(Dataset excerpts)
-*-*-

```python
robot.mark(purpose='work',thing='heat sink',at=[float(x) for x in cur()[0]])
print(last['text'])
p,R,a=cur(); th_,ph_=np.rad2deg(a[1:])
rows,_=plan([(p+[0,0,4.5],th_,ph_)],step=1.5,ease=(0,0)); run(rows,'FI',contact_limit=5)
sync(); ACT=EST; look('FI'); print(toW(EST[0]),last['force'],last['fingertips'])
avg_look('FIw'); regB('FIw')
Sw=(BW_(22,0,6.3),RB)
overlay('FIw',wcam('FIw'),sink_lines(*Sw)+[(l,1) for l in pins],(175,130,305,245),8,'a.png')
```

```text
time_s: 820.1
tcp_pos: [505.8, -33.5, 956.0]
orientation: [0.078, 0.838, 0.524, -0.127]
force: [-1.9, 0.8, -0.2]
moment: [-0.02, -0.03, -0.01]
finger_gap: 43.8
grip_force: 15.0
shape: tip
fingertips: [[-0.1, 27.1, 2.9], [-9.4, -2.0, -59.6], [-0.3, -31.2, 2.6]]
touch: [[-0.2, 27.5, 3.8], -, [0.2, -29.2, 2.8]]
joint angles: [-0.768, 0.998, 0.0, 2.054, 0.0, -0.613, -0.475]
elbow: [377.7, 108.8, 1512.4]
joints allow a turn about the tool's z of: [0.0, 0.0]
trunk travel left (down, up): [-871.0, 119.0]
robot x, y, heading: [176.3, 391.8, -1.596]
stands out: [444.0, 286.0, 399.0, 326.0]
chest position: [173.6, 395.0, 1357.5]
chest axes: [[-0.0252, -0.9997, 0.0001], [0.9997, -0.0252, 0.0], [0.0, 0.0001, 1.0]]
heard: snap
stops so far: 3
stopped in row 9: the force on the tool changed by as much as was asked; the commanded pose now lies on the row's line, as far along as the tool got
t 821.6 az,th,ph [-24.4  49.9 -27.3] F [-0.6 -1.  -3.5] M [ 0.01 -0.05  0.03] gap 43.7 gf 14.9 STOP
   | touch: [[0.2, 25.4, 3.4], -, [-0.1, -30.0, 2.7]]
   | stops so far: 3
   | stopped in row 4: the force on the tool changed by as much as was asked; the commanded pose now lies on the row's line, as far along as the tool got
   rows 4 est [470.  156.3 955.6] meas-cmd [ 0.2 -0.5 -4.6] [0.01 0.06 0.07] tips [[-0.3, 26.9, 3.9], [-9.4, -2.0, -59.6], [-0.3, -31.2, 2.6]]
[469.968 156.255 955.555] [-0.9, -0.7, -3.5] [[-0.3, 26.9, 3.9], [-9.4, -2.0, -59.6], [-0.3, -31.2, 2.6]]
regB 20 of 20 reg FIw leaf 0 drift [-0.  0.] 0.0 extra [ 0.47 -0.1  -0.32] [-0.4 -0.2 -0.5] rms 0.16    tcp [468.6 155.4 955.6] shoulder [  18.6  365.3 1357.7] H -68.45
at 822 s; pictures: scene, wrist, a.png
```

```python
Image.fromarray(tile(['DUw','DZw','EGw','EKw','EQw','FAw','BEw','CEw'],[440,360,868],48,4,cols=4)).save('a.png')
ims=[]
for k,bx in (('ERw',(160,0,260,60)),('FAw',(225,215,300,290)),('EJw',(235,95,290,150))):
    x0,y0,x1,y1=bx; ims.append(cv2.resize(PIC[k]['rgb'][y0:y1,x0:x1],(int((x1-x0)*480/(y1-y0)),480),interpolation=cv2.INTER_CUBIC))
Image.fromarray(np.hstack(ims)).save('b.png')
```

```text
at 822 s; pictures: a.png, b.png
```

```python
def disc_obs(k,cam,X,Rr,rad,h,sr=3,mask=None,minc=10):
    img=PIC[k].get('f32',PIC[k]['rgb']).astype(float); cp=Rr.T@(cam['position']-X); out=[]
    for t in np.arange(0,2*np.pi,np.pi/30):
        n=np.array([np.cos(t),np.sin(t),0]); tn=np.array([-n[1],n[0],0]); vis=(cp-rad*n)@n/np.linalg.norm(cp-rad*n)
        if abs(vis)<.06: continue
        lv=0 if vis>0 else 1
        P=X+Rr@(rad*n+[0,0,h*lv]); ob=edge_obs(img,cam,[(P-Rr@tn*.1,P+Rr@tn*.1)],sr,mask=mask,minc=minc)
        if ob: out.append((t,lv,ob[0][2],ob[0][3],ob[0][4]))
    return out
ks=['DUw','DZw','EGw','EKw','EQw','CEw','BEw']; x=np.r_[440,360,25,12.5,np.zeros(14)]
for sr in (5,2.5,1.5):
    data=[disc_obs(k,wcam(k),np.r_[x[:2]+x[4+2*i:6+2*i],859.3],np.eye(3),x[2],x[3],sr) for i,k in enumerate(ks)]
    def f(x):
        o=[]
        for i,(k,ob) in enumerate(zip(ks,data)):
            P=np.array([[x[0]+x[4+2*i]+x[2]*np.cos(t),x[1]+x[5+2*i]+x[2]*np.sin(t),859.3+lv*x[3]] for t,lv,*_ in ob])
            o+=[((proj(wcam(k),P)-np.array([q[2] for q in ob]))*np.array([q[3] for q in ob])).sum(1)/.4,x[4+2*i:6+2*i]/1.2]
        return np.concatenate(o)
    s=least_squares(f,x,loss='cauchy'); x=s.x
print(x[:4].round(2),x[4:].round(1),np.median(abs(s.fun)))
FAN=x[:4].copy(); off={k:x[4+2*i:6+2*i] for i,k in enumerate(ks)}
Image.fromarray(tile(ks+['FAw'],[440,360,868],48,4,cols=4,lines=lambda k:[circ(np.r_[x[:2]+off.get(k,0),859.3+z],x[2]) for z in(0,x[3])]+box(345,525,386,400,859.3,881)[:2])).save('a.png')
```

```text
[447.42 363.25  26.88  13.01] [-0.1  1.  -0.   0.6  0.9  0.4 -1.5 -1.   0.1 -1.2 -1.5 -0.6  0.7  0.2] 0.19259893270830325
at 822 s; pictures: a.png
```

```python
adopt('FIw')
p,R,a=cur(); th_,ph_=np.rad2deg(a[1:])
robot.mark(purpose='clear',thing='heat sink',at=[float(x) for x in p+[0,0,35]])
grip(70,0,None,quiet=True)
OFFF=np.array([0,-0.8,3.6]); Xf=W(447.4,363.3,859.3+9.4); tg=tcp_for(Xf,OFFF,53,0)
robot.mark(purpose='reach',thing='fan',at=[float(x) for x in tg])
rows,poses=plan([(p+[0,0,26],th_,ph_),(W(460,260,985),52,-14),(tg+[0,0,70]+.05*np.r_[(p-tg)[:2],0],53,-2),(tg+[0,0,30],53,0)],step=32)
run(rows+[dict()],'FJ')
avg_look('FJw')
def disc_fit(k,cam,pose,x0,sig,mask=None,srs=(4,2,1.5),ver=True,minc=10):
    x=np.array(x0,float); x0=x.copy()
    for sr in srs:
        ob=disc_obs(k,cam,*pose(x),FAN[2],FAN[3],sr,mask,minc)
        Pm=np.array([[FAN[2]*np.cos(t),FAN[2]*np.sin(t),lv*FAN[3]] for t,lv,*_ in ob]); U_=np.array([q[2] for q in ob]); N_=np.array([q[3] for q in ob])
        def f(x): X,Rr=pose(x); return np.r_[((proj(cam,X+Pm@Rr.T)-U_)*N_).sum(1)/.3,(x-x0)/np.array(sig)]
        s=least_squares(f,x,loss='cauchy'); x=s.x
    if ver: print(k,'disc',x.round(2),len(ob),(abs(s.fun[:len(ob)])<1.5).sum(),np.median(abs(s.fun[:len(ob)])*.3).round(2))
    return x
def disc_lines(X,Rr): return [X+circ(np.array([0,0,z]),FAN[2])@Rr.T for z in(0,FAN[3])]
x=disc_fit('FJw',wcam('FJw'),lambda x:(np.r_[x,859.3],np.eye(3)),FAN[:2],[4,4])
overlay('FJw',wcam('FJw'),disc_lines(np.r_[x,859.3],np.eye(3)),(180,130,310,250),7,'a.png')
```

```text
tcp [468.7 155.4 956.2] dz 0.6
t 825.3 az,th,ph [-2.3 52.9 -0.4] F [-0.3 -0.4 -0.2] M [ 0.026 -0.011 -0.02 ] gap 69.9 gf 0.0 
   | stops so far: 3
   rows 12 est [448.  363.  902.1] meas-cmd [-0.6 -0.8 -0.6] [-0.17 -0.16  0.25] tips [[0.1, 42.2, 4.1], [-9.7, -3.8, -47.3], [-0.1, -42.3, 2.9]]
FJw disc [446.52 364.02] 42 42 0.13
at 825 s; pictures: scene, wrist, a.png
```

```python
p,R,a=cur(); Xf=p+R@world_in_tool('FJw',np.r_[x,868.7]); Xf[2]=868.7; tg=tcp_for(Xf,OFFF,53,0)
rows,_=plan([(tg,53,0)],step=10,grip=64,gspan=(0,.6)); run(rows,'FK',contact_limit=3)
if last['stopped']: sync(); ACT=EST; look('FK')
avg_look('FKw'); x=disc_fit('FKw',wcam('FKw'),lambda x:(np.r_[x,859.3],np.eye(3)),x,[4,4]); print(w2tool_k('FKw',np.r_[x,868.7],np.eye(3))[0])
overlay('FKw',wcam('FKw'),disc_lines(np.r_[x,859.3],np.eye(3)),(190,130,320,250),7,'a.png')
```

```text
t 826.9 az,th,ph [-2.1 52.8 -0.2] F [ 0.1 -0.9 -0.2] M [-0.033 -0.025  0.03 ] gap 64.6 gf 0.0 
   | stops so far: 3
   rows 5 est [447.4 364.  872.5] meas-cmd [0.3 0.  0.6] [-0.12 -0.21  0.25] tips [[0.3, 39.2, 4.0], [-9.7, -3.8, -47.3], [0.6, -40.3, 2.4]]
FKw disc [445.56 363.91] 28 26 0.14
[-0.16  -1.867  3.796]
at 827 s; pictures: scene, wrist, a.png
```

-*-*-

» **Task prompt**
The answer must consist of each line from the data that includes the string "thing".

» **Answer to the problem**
robot.mark(purpose='work',thing='heat sink',at=[float(x) for x in cur()[0]])
robot.mark(purpose='clear',thing='heat sink',at=[float(x) for x in p+[0,0,35]])
robot.mark(purpose='reach',thing='fan',at=[float(x) for x in tg])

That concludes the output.